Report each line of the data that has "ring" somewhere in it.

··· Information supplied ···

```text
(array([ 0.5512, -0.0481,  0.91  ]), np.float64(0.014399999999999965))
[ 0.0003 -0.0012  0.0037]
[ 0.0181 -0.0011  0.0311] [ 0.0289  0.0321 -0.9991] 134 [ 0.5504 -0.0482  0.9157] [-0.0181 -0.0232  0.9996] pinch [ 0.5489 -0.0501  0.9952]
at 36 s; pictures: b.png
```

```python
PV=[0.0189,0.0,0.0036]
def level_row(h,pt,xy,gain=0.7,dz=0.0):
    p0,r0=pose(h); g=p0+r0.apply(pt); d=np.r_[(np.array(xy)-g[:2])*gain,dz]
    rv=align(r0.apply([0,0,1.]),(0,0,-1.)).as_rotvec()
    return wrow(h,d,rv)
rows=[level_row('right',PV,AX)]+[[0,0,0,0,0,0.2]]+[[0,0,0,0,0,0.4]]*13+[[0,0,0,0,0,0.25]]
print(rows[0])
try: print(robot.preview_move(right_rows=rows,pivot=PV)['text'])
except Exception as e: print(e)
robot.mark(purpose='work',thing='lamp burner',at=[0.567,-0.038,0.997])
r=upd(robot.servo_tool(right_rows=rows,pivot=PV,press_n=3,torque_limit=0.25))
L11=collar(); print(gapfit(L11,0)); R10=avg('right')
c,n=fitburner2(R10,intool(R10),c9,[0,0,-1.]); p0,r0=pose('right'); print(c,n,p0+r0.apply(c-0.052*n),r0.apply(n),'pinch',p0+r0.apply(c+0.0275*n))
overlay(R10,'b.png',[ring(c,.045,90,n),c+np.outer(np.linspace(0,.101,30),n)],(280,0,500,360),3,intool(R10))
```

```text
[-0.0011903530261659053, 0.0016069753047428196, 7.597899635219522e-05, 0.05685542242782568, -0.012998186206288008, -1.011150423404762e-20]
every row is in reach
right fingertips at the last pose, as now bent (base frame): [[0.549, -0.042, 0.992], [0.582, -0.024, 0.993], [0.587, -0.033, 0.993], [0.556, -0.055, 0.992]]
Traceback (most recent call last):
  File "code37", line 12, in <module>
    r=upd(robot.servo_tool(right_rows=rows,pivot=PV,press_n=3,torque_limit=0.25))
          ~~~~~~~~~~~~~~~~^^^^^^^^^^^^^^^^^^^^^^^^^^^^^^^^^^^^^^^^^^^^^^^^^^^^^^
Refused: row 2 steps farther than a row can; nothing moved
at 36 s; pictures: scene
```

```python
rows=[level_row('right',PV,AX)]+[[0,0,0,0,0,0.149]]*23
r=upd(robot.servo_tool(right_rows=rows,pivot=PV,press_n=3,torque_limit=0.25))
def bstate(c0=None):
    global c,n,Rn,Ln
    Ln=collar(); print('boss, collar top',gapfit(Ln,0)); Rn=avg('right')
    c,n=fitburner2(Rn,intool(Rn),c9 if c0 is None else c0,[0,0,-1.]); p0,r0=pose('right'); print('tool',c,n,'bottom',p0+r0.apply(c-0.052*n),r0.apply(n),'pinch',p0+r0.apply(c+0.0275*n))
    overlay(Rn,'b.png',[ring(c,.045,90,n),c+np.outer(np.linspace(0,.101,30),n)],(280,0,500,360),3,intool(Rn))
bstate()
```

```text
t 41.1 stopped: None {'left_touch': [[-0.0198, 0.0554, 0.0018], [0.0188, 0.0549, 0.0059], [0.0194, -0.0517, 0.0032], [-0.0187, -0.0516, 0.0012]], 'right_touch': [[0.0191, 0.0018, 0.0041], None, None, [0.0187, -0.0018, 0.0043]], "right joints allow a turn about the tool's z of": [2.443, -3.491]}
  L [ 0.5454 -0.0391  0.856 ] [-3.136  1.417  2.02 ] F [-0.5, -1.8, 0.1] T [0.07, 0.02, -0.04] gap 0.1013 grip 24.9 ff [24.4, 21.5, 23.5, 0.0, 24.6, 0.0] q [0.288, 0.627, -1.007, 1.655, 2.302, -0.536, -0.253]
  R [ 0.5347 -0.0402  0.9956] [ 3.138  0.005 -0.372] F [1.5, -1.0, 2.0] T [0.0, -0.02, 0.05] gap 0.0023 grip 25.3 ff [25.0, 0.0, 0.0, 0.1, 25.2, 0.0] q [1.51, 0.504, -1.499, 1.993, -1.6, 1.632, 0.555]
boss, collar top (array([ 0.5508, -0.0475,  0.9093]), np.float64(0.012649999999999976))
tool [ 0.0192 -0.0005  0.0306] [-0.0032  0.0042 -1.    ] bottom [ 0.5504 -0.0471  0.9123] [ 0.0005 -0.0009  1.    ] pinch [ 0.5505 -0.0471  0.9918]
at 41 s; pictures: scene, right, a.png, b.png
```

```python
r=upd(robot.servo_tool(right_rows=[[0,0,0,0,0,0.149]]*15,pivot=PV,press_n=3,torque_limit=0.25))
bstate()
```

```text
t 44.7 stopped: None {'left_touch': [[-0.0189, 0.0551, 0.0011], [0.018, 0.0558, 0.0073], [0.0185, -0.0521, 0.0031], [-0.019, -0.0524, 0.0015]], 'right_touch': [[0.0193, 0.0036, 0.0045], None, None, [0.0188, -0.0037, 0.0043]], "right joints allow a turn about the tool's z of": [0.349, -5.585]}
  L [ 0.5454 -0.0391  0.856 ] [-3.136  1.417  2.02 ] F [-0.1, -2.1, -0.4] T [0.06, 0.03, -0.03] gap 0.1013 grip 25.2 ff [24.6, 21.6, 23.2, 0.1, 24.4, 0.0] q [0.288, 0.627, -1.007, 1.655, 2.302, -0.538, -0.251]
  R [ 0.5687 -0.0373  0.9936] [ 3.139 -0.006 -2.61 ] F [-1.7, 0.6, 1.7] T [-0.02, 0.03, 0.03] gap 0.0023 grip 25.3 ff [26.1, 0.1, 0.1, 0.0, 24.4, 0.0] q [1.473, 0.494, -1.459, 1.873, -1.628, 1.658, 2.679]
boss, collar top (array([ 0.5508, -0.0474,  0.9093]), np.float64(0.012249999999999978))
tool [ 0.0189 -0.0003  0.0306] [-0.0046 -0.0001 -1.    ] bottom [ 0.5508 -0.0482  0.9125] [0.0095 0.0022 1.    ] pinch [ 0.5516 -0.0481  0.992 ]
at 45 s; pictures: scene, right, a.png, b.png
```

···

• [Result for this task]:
overlay(R10,'b.png',[ring(c,.045,90,n),c+np.outer(np.linspace(0,.101,30),n)],(280,0,500,360),3,intool(R10))
    overlay(Rn,'b.png',[ring(c,.045,90,n),c+np.outer(np.linspace(0,.101,30),n)],(280,0,500,360),3,intool(Rn))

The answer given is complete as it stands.